We can now see how Bitcoin can maintain a tamper-proof record of all Bitcoin transactions (and thus how many BTC everyone has at the moment). Each transaction gets broadcasted, picked up by a miner and bundled up into a block with a very special hash attached.

Bitcoin blockchain

Until your transaction gets bundled, it hasn’t “gone through”, and even after it becomes a block it might still get overwritten. However, once your transaction’s block gets picked up by a bunch of Bitcoin users, and has a stack of blocks on top of it in the blockchain, it’s there forever. Nobody can alter it, and thus alter your Bitcoin balance, without invalidating the hashes. That would be obvious evidence of tampering, which would make their copy of the ledger - the blockchain - obviously invalid. It wouldn’t be picked up by other Bitcoin users, and wouldn’t get mined blocks placed on top of it, and thus wouldn’t last long at all.

Miners are heavily incentivized to only place blocks on valid ledgers. Placing a block on an invalid ledger would be a waste of all the computing time they spent generating proof of work, since the block they generated would only be usable on that invalid chain.

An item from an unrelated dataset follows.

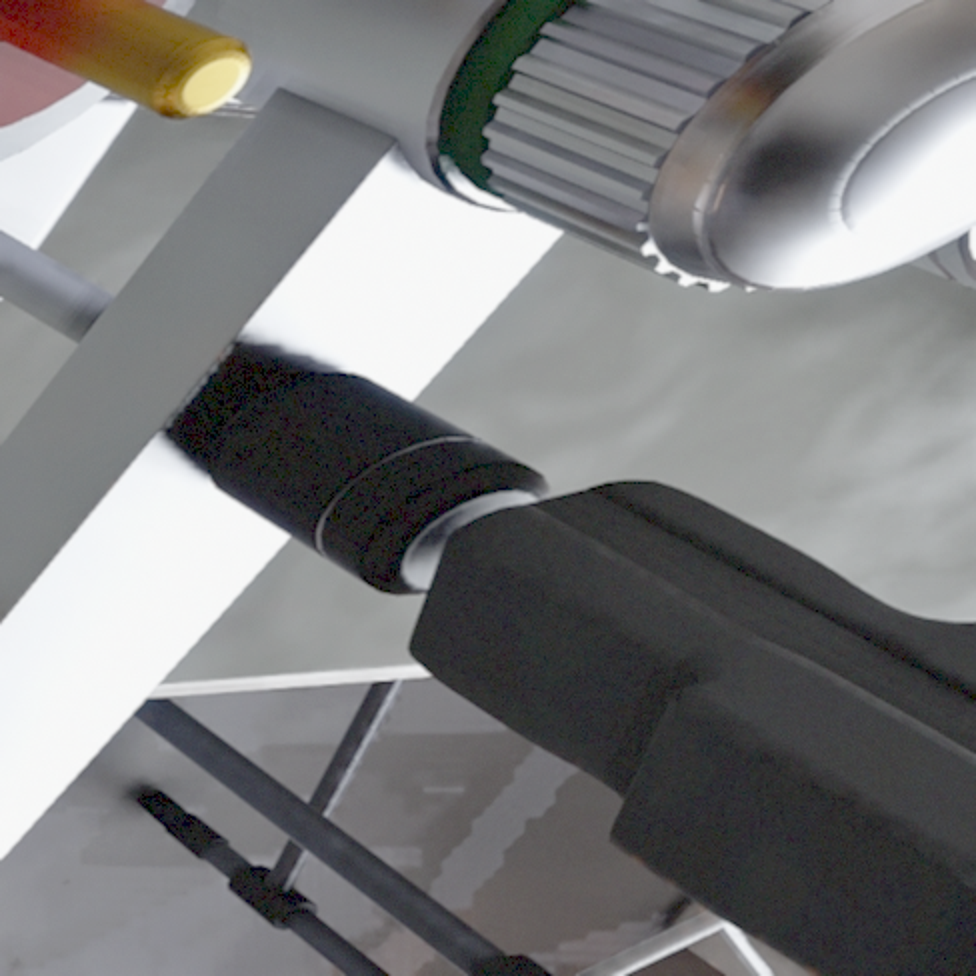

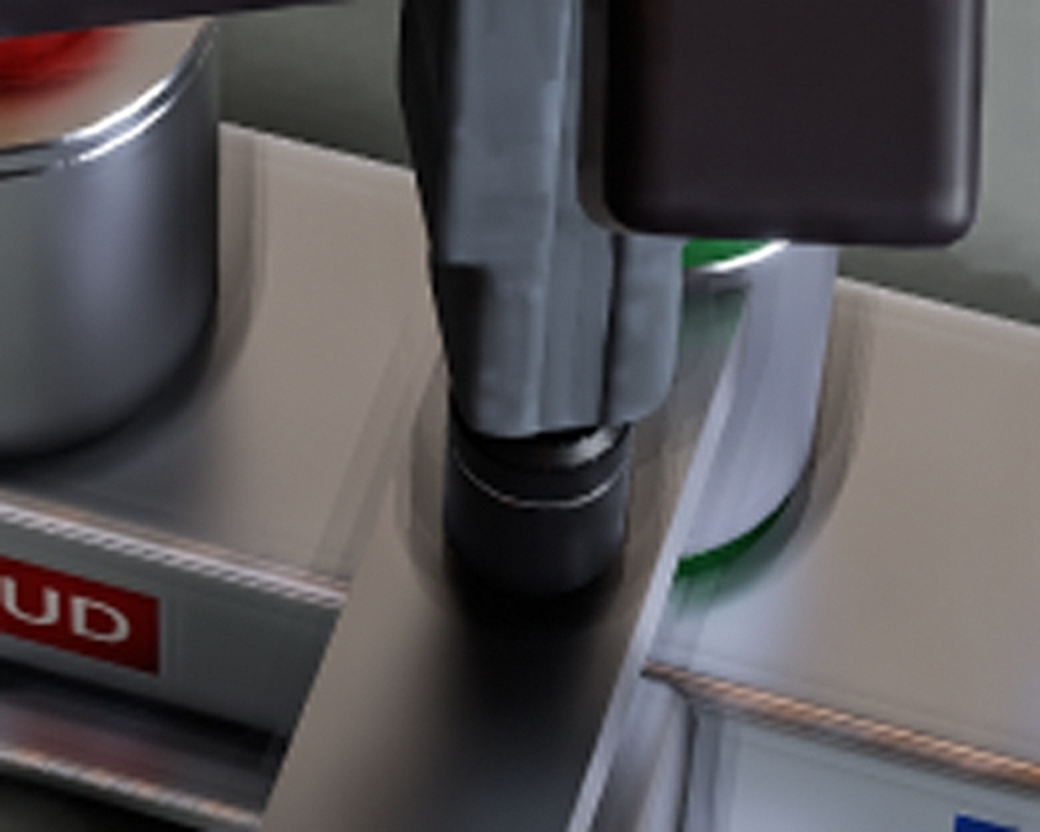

Bitcoin proponents think that this automatic anti-fraud system makes Bitcoin at least as reliable as traditional government-backed currencies (which combat fraud and forgery via the legal system). In any case, it’s very cool.

Demo

If you want a working javascript demo of a completely minimal blockchain (no proof-of-work, one write per block), I’ve written one here. It clocks in at just over 90 lines of code, with no code-golf or external libraries. Sharing your blockchain with other nodes is left as an exercise for the reader: I provide a serialized version, which you can send to people via email/Facebook/carrier pigeon.

For a more fleshed-out demo, check out Naivechain, which is around ~200 lines of code but actually includes a P2P implementation with Docker.